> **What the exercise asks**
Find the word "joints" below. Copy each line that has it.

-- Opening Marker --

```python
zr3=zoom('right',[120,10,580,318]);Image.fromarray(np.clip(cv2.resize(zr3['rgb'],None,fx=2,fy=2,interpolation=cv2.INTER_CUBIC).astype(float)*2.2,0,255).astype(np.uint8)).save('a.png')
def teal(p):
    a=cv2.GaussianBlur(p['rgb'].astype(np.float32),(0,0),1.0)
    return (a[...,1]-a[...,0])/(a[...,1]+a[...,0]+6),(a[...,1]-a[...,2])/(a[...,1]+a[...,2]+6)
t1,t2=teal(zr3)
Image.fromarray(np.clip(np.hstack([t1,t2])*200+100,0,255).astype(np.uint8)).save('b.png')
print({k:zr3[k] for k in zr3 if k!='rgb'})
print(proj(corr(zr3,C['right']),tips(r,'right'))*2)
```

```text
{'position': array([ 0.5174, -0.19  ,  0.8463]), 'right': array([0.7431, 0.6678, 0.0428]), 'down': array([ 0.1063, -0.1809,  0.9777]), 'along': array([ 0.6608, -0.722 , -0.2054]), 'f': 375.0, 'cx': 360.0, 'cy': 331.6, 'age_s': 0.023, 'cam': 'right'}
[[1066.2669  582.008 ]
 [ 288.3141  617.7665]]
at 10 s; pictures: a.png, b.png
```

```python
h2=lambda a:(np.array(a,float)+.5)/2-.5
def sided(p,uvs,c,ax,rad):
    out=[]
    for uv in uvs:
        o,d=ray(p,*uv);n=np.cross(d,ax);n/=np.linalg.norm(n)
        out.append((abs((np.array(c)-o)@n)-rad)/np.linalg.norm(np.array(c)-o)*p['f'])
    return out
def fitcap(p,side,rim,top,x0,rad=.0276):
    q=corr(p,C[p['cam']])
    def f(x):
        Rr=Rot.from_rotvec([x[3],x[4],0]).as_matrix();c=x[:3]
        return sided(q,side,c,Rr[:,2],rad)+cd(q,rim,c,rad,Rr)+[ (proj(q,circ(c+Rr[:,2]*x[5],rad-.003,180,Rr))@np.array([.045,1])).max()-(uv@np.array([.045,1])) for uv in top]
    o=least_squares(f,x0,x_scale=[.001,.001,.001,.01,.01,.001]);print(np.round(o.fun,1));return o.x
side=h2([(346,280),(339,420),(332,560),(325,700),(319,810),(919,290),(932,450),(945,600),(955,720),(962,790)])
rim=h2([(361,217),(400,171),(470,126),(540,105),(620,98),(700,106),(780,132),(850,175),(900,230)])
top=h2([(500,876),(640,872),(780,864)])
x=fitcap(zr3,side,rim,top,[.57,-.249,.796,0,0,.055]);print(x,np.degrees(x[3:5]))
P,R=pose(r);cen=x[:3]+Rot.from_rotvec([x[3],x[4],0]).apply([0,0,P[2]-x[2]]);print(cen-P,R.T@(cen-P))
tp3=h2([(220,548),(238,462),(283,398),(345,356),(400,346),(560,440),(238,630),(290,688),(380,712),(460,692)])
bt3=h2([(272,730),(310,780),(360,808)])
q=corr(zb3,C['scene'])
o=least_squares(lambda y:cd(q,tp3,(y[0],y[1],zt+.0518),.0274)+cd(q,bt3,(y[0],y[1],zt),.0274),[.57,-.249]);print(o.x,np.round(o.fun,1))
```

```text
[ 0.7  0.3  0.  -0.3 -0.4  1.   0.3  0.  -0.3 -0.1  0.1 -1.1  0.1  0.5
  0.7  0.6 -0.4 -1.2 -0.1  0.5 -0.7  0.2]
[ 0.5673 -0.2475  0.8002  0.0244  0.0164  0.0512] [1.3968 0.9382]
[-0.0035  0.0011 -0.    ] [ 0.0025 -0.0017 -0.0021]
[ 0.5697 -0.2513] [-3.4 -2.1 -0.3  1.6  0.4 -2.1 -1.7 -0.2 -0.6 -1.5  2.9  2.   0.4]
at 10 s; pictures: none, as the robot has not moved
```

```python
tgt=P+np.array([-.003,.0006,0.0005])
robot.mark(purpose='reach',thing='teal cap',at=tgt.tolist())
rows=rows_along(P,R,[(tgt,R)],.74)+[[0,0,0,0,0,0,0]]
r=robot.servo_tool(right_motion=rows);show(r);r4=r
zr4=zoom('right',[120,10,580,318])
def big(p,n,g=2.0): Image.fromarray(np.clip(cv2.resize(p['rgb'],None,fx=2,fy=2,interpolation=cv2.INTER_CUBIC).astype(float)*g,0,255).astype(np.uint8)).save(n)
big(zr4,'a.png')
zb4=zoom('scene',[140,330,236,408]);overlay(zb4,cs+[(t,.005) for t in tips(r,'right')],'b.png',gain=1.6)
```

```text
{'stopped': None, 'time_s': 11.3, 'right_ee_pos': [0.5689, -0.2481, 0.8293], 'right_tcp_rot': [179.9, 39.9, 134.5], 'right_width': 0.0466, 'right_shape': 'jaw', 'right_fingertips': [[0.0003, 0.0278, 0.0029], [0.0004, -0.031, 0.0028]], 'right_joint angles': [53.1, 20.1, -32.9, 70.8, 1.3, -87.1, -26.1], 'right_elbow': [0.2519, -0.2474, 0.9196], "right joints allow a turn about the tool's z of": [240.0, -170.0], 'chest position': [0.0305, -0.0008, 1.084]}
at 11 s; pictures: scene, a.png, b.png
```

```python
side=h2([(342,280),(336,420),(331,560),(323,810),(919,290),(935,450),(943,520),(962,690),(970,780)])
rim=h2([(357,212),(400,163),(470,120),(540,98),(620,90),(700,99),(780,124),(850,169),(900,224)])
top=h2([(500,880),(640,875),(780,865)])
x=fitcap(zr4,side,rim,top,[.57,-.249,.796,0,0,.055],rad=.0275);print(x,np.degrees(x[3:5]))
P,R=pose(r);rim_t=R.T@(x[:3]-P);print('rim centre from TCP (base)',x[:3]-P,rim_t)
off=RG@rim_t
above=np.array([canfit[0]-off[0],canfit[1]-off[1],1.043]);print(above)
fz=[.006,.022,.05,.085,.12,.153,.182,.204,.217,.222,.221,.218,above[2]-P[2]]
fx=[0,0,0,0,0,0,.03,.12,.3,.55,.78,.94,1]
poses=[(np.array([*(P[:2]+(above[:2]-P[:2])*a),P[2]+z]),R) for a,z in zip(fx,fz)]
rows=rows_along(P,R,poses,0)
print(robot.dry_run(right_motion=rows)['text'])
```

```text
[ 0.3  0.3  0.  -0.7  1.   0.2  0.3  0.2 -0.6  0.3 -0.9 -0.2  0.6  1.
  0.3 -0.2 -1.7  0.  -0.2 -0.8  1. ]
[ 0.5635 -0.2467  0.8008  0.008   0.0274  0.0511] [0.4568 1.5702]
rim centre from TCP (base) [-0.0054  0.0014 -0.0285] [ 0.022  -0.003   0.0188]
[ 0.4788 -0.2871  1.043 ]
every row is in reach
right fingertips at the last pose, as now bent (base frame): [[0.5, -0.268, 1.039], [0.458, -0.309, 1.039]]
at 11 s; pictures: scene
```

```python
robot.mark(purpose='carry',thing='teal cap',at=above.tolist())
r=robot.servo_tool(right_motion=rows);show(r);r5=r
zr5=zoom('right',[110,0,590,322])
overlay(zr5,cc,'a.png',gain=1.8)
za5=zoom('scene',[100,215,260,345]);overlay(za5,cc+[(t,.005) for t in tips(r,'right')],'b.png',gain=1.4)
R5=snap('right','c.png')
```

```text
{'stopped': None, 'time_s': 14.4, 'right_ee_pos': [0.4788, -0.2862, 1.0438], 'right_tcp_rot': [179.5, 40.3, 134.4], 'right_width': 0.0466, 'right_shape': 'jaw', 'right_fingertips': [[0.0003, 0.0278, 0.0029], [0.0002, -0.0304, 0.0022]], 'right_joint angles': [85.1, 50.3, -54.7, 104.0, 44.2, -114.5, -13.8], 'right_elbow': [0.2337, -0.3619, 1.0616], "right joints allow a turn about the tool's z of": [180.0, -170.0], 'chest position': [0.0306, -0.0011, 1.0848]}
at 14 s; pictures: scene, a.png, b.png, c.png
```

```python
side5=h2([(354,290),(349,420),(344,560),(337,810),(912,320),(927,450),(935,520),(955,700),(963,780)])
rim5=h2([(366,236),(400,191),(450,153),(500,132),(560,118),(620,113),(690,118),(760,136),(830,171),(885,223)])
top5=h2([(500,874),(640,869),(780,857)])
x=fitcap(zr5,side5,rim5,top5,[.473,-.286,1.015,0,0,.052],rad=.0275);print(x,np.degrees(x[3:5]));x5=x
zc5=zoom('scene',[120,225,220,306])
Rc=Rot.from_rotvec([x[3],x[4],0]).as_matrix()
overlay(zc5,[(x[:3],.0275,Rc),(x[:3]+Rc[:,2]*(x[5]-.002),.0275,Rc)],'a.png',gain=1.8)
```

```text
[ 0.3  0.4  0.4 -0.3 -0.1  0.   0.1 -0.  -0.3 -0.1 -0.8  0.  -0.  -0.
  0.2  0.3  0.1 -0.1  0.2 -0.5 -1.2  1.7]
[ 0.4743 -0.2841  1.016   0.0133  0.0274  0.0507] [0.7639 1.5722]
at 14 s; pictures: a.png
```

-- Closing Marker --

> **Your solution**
{'stopped': None, 'time_s': 11.3, 'right_ee_pos': [0.5689, -0.2481, 0.8293], 'right_tcp_rot': [179.9, 39.9, 134.5], 'right_width': 0.0466, 'right_shape': 'jaw', 'right_fingertips': [[0.0003, 0.0278, 0.0029], [0.0004, -0.031, 0.0028]], 'right_joint angles': [53.1, 20.1, -32.9, 70.8, 1.3, -87.1, -26.1], 'right_elbow': [0.2519, -0.2474, 0.9196], "right joints allow a turn about the tool's z of": [240.0, -170.0], 'chest position': [0.0305, -0.0008, 1.084]}
{'stopped': None, 'time_s': 14.4, 'right_ee_pos': [0.4788, -0.2862, 1.0438], 'right_tcp_rot': [179.5, 40.3, 134.4], 'right_width': 0.0466, 'right_shape': 'jaw', 'right_fingertips': [[0.0003, 0.0278, 0.0029], [0.0002, -0.0304, 0.0022]], 'right_joint angles': [85.1, 50.3, -54.7, 104.0, 44.2, -114.5, -13.8], 'right_elbow': [0.2337, -0.3619, 1.0616], "right joints allow a turn about the tool's z of": [180.0, -170.0], 'chest position': [0.0306, -0.0011, 1.0848]}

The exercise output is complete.